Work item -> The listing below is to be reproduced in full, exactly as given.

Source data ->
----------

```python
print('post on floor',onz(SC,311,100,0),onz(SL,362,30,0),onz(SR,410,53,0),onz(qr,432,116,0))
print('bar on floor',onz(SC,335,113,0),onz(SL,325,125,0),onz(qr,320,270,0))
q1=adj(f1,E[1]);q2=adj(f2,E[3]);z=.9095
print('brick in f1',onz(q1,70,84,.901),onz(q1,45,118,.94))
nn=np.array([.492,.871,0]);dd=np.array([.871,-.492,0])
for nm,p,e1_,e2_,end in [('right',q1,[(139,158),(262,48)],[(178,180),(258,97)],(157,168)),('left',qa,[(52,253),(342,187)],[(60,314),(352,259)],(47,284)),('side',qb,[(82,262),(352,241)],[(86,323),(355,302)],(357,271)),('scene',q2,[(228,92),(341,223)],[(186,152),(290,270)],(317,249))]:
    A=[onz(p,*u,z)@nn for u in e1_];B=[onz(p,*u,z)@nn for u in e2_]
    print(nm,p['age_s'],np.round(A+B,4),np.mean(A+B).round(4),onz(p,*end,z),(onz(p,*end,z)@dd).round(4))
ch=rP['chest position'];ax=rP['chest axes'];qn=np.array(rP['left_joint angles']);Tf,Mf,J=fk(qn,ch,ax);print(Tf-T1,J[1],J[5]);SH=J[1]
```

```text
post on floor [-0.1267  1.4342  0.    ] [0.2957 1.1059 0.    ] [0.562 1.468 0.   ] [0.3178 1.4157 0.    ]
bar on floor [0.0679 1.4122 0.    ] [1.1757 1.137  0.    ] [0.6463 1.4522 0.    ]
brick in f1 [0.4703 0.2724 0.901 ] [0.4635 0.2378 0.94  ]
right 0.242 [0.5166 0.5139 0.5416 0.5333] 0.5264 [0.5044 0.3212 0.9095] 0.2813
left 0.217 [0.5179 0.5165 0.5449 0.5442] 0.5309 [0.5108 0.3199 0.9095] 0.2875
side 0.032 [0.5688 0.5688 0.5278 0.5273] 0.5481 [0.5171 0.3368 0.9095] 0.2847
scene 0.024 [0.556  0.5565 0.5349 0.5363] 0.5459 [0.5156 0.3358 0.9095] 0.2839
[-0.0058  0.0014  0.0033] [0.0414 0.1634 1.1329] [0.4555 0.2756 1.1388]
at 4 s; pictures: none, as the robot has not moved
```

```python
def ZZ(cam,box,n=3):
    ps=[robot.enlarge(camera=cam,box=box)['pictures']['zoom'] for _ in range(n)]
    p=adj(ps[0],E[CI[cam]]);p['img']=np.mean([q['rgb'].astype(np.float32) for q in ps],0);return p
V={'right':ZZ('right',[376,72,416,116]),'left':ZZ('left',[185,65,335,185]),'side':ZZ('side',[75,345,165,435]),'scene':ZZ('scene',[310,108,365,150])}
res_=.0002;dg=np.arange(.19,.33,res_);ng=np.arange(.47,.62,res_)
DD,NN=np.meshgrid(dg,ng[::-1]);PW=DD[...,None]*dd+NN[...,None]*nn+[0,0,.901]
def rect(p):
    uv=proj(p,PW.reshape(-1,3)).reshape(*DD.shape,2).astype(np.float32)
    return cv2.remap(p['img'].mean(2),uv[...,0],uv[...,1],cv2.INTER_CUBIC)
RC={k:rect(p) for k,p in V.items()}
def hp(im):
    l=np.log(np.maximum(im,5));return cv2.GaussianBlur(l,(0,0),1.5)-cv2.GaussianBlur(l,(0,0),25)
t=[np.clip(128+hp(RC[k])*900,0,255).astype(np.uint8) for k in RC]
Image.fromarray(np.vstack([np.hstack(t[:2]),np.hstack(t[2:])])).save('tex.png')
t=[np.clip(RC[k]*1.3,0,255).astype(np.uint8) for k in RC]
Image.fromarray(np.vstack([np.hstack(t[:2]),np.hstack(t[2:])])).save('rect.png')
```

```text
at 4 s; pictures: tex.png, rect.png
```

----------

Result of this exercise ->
```python
print('post on floor',onz(SC,311,100,0),onz(SL,362,30,0),onz(SR,410,53,0),onz(qr,432,116,0))
print('bar on floor',onz(SC,335,113,0),onz(SL,325,125,0),onz(qr,320,270,0))
q1=adj(f1,E[1]);q2=adj(f2,E[3]);z=.9095
print('brick in f1',onz(q1,70,84,.901),onz(q1,45,118,.94))
nn=np.array([.492,.871,0]);dd=np.array([.871,-.492,0])
for nm,p,e1_,e2_,end in [('right',q1,[(139,158),(262,48)],[(178,180),(258,97)],(157,168)),('left',qa,[(52,253),(342,187)],[(60,314),(352,259)],(47,284)),('side',qb,[(82,262),(352,241)],[(86,323),(355,302)],(357,271)),('scene',q2,[(228,92),(341,223)],[(186,152),(290,270)],(317,249))]:
    A=[onz(p,*u,z)@nn for u in e1_];B=[onz(p,*u,z)@nn for u in e2_]
    print(nm,p['age_s'],np.round(A+B,4),np.mean(A+B).round(4),onz(p,*end,z),(onz(p,*end,z)@dd).round(4))
ch=rP['chest position'];ax=rP['chest axes'];qn=np.array(rP['left_joint angles']);Tf,Mf,J=fk(qn,ch,ax);print(Tf-T1,J[1],J[5]);SH=J[1]
```

```text
post on floor [-0.1267  1.4342  0.    ] [0.2957 1.1059 0.    ] [0.562 1.468 0.   ] [0.3178 1.4157 0.    ]
bar on floor [0.0679 1.4122 0.    ] [1.1757 1.137  0.    ] [0.6463 1.4522 0.    ]
brick in f1 [0.4703 0.2724 0.901 ] [0.4635 0.2378 0.94  ]
right 0.242 [0.5166 0.5139 0.5416 0.5333] 0.5264 [0.5044 0.3212 0.9095] 0.2813
left 0.217 [0.5179 0.5165 0.5449 0.5442] 0.5309 [0.5108 0.3199 0.9095] 0.2875
side 0.032 [0.5688 0.5688 0.5278 0.5273] 0.5481 [0.5171 0.3368 0.9095] 0.2847
scene 0.024 [0.556  0.5565 0.5349 0.5363] 0.5459 [0.5156 0.3358 0.9095] 0.2839
[-0.0058  0.0014  0.0033] [0.0414 0.1634 1.1329] [0.4555 0.2756 1.1388]
at 4 s; pictures: none, as the robot has not moved
```

```python
def ZZ(cam,box,n=3):
    ps=[robot.enlarge(camera=cam,box=box)['pictures']['zoom'] for _ in range(n)]
    p=adj(ps[0],E[CI[cam]]);p['img']=np.mean([q['rgb'].astype(np.float32) for q in ps],0);return p
V={'right':ZZ('right',[376,72,416,116]),'left':ZZ('left',[185,65,335,185]),'side':ZZ('side',[75,345,165,435]),'scene':ZZ('scene',[310,108,365,150])}
res_=.0002;dg=np.arange(.19,.33,res_);ng=np.arange(.47,.62,res_)
DD,NN=np.meshgrid(dg,ng[::-1]);PW=DD[...,None]*dd+NN[...,None]*nn+[0,0,.901]
def rect(p):
    uv=proj(p,PW.reshape(-1,3)).reshape(*DD.shape,2).astype(np.float32)
    return cv2.remap(p['img'].mean(2),uv[...,0],uv[...,1],cv2.INTER_CUBIC)
RC={k:rect(p) for k,p in V.items()}
def hp(im):
    l=np.log(np.maximum(im,5));return cv2.GaussianBlur(l,(0,0),1.5)-cv2.GaussianBlur(l,(0,0),25)
t=[np.clip(128+hp(RC[k])*900,0,255).astype(np.uint8) for k in RC]
Image.fromarray(np.vstack([np.hstack(t[:2]),np.hstack(t[2:])])).save('tex.png')
t=[np.clip(RC[k]*1.3,0,255).astype(np.uint8) for k in RC]
Image.fromarray(np.vstack([np.hstack(t[:2]),np.hstack(t[2:])])).save('rect.png')
```

```text
at 4 s; pictures: tex.png, rect.png
```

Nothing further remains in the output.